Last Updated:November 25 @ 06:13 am

The 10 worst regulations of 2012

By Diane Katz and James Gattuso

McClatchy/Tribune - During 2012, virtually every aspect of American life was subjected to government meddling, ranging from how many calories you consume to how efficient your dishwasher is.
These rules affect us in a variety of ways. Most increase the cost of living, others hinder job creation, and many erode our freedom.

Not all regulations are unwarranted, of course. But increasingly, the rules imposed upon us by the government have less to do with health and safety and more to do with lifestyle -- substituting the judgment of bureaucrats for our own.

Which are the worst? There is no objective standard to measure such things, but here is our own take on 2012's bottom 10:

(10) Mortgaging the Future: New mortgage disclosure rules were released in July by the newly-created Consumer Financial Protection Bureau, with a stated goal of simplifying home loans. The rules run an astonishing 1,099 pages. The net result of this and similar rules? Fewer consumer mortgage lending options and increased costs.

(9) Tracking Your Travels: In December, the Department of Transportation proposed that electronic data recorders, popularly known as "black boxes," be required in most cars starting in 2014. The stated goal is to collect more information about car accidents. But this spooks privacy advocates, who warn that federal bureaucrats could misuse this information.

(8) Essential Choice Cutbacks: Under the Obamacare "essential benefits" rule, health insurers will be forced to cover health care services, that the government deems essential, whether you want to buy them or not. The net result will be to increase health care costs, increasing the burden on consumers, employers and taxpayers.

(7) Instant Union: In April, the National Labor Relations Board issued new rules that shorten the time allowed for union-organizing elections to between 10 and 21 days. This leaves little time for employees to make a fully informed choice on unionizing, threatening to leave workers and management alike under unwanted union regimes.

(6) Don't Let Them Eat Cake: The Department of Agriculture in January published detailed new nutrition standards for school lunch and breakfast programs. More than 98,000 elementary and secondary schools are affected -- at a cost exceeding $3.4 billion over the next four years. The new rules sparked protests, and even a few hunger strikes, from students nationwide.

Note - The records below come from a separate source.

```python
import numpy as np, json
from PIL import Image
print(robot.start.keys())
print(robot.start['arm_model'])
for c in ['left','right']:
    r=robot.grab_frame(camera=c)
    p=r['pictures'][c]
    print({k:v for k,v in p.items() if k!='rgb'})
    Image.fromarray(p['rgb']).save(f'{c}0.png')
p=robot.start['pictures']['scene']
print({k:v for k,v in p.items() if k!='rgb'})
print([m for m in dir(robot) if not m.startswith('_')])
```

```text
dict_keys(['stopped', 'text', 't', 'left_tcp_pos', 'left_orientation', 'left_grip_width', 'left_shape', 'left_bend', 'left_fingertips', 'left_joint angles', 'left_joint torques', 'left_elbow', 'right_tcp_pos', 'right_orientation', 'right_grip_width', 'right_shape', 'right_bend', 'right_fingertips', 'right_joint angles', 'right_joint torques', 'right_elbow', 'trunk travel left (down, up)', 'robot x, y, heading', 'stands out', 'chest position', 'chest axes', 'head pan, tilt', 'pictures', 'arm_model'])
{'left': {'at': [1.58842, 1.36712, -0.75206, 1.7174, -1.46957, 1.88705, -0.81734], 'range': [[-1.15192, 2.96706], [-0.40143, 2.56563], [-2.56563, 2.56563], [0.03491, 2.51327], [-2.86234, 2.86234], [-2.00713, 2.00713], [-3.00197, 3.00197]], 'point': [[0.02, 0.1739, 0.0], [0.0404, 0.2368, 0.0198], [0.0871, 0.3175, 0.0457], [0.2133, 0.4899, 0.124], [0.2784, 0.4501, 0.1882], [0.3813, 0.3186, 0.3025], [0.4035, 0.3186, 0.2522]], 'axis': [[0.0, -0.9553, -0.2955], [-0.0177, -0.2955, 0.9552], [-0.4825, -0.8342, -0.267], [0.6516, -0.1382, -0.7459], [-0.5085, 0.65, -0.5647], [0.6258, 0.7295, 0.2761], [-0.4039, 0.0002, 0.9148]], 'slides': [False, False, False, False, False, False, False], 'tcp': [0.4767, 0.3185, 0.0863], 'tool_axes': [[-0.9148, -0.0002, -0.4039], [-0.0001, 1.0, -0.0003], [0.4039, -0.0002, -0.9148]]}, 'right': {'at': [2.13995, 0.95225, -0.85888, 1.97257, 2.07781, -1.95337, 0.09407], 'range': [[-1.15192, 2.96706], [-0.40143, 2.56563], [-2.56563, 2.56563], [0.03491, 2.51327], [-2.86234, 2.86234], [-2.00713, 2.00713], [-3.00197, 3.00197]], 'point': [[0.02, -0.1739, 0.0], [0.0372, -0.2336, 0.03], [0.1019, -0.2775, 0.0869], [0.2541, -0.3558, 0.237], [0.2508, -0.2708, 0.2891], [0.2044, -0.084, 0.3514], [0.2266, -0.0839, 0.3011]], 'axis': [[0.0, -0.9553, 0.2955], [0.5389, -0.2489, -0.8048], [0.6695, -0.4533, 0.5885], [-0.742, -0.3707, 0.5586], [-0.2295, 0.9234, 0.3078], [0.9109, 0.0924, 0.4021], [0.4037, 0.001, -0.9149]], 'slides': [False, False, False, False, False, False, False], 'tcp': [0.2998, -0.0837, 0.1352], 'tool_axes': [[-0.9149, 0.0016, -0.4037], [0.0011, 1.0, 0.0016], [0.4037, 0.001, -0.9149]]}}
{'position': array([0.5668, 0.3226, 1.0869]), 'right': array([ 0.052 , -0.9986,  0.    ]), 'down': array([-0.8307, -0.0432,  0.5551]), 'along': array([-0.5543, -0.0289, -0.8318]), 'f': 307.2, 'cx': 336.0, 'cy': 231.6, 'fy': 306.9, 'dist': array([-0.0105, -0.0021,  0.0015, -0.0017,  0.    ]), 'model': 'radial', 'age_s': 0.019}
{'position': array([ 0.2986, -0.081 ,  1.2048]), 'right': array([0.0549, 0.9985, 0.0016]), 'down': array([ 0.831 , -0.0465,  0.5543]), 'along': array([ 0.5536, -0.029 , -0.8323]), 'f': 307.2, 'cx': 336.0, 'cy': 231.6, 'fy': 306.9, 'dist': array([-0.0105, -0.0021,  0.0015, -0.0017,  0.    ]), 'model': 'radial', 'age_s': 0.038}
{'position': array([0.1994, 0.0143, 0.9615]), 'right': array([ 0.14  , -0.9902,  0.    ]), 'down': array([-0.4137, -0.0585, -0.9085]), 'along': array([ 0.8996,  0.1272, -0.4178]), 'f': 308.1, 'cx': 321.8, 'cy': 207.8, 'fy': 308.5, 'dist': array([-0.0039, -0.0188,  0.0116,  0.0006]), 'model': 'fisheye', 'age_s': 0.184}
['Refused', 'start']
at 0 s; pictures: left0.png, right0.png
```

(5) Cleaned Out: Regulators admit that the new Energy Department rules governing dishwashers will do little to improve the environment. Rather, proponents claim they will save consumers money. But they will also increase the price of dishwashers, and only about one in six consumers will keep their dishwasher long enough to recoup the cost.

(4) Soda Socialism: On Sept.13, at the behest of Mayor Michael Bloomberg, the New York Board of Health banned the sale of soda and other sweetened drinks in containers larger than 16 ounces. New Yorkers apparently are still allowed refills, at least for now. No word on how many NYC cops will be moved from crime prevention to monitor the city's soda fountains.

(3) Sticker Shock: Adopted in August, these new automobile mileage rules require a whopping average fuel economy of 54.5 miles per gallon by 2025. Sticker prices will jump by hundreds of dollars. Regulators argue that the fuel savings will make up these costs. Whether consumers want to make such a tradeoff doesn't matter. The government has decided for them.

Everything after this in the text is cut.